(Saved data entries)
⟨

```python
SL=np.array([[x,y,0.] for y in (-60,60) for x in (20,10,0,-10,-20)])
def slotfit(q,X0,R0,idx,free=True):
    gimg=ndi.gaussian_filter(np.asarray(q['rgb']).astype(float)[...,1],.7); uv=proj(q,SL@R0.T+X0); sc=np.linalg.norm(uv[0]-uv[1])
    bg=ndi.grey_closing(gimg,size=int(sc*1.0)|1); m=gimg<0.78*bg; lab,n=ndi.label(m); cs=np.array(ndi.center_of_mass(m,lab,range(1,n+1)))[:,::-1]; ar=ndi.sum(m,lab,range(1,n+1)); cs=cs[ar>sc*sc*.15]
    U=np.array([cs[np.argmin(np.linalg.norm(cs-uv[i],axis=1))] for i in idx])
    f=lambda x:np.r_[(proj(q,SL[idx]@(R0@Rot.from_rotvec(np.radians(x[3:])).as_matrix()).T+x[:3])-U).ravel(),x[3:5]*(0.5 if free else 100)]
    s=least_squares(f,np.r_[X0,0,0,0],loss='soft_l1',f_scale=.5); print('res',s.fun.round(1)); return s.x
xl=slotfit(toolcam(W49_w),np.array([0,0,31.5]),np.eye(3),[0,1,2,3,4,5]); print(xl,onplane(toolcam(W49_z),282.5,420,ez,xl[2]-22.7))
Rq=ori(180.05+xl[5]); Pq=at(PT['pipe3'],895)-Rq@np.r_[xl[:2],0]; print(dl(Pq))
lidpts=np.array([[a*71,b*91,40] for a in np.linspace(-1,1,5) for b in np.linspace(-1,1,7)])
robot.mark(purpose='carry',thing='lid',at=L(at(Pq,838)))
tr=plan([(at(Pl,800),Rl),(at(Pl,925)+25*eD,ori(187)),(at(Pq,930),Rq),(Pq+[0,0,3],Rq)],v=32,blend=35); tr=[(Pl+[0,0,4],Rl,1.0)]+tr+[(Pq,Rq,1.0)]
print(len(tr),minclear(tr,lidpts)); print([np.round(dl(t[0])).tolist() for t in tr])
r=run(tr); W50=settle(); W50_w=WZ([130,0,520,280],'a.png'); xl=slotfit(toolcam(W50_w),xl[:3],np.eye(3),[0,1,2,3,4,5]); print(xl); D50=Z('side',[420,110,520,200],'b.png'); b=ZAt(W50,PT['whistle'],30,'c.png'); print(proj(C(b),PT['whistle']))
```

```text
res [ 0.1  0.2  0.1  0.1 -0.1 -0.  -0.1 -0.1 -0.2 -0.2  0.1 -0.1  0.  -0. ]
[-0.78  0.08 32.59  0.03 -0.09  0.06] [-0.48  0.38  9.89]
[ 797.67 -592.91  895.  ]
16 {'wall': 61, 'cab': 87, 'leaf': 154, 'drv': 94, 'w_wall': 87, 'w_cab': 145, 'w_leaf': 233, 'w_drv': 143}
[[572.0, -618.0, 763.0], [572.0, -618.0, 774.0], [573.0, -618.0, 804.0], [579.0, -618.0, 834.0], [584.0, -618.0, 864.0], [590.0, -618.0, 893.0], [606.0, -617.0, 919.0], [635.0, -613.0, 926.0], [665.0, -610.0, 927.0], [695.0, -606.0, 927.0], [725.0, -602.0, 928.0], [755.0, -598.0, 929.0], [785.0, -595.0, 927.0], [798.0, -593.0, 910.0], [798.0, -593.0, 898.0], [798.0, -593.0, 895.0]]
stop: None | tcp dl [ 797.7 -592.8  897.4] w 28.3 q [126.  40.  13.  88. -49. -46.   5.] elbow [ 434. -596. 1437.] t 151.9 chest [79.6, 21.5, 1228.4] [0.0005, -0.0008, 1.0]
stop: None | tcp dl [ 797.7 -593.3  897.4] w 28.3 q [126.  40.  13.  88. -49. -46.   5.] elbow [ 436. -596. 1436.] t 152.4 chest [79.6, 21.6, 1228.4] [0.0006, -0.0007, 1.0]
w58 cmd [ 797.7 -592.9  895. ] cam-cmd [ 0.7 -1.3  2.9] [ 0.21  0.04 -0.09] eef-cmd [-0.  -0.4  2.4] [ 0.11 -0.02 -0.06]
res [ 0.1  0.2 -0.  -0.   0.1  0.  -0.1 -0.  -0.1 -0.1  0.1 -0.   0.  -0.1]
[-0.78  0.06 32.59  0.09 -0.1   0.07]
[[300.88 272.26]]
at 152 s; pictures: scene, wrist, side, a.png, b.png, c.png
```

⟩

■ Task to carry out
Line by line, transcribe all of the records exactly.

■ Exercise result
```python
SL=np.array([[x,y,0.] for y in (-60,60) for x in (20,10,0,-10,-20)])
def slotfit(q,X0,R0,idx,free=True):
    gimg=ndi.gaussian_filter(np.asarray(q['rgb']).astype(float)[...,1],.7); uv=proj(q,SL@R0.T+X0); sc=np.linalg.norm(uv[0]-uv[1])
    bg=ndi.grey_closing(gimg,size=int(sc*1.0)|1); m=gimg<0.78*bg; lab,n=ndi.label(m); cs=np.array(ndi.center_of_mass(m,lab,range(1,n+1)))[:,::-1]; ar=ndi.sum(m,lab,range(1,n+1)); cs=cs[ar>sc*sc*.15]
    U=np.array([cs[np.argmin(np.linalg.norm(cs-uv[i],axis=1))] for i in idx])
    f=lambda x:np.r_[(proj(q,SL[idx]@(R0@Rot.from_rotvec(np.radians(x[3:])).as_matrix()).T+x[:3])-U).ravel(),x[3:5]*(0.5 if free else 100)]
    s=least_squares(f,np.r_[X0,0,0,0],loss='soft_l1',f_scale=.5); print('res',s.fun.round(1)); return s.x
xl=slotfit(toolcam(W49_w),np.array([0,0,31.5]),np.eye(3),[0,1,2,3,4,5]); print(xl,onplane(toolcam(W49_z),282.5,420,ez,xl[2]-22.7))
Rq=ori(180.05+xl[5]); Pq=at(PT['pipe3'],895)-Rq@np.r_[xl[:2],0]; print(dl(Pq))
lidpts=np.array([[a*71,b*91,40] for a in np.linspace(-1,1,5) for b in np.linspace(-1,1,7)])
robot.mark(purpose='carry',thing='lid',at=L(at(Pq,838)))
tr=plan([(at(Pl,800),Rl),(at(Pl,925)+25*eD,ori(187)),(at(Pq,930),Rq),(Pq+[0,0,3],Rq)],v=32,blend=35); tr=[(Pl+[0,0,4],Rl,1.0)]+tr+[(Pq,Rq,1.0)]
print(len(tr),minclear(tr,lidpts)); print([np.round(dl(t[0])).tolist() for t in tr])
r=run(tr); W50=settle(); W50_w=WZ([130,0,520,280],'a.png'); xl=slotfit(toolcam(W50_w),xl[:3],np.eye(3),[0,1,2,3,4,5]); print(xl); D50=Z('side',[420,110,520,200],'b.png'); b=ZAt(W50,PT['whistle'],30,'c.png'); print(proj(C(b),PT['whistle']))
```

```text
res [ 0.1  0.2  0.1  0.1 -0.1 -0.  -0.1 -0.1 -0.2 -0.2  0.1 -0.1  0.  -0. ]
[-0.78  0.08 32.59  0.03 -0.09  0.06] [-0.48  0.38  9.89]
[ 797.67 -592.91  895.  ]
16 {'wall': 61, 'cab': 87, 'leaf': 154, 'drv': 94, 'w_wall': 87, 'w_cab': 145, 'w_leaf': 233, 'w_drv': 143}
[[572.0, -618.0, 763.0], [572.0, -618.0, 774.0], [573.0, -618.0, 804.0], [579.0, -618.0, 834.0], [584.0, -618.0, 864.0], [590.0, -618.0, 893.0], [606.0, -617.0, 919.0], [635.0, -613.0, 926.0], [665.0, -610.0, 927.0], [695.0, -606.0, 927.0], [725.0, -602.0, 928.0], [755.0, -598.0, 929.0], [785.0, -595.0, 927.0], [798.0, -593.0, 910.0], [798.0, -593.0, 898.0], [798.0, -593.0, 895.0]]
stop: None | tcp dl [ 797.7 -592.8  897.4] w 28.3 q [126.  40.  13.  88. -49. -46.   5.] elbow [ 434. -596. 1437.] t 151.9 chest [79.6, 21.5, 1228.4] [0.0005, -0.0008, 1.0]
stop: None | tcp dl [ 797.7 -593.3  897.4] w 28.3 q [126.  40.  13.  88. -49. -46.   5.] elbow [ 436. -596. 1436.] t 152.4 chest [79.6, 21.6, 1228.4] [0.0006, -0.0007, 1.0]
w58 cmd [ 797.7 -592.9  895. ] cam-cmd [ 0.7 -1.3  2.9] [ 0.21  0.04 -0.09] eef-cmd [-0.  -0.4  2.4] [ 0.11 -0.02 -0.06]
res [ 0.1  0.2 -0.  -0.   0.1  0.  -0.1 -0.  -0.1 -0.1  0.1 -0.   0.  -0.1]
[-0.78  0.06 32.59  0.09 -0.1   0.07]
[[300.88 272.26]]
at 152 s; pictures: scene, wrist, side, a.png, b.png, c.png
```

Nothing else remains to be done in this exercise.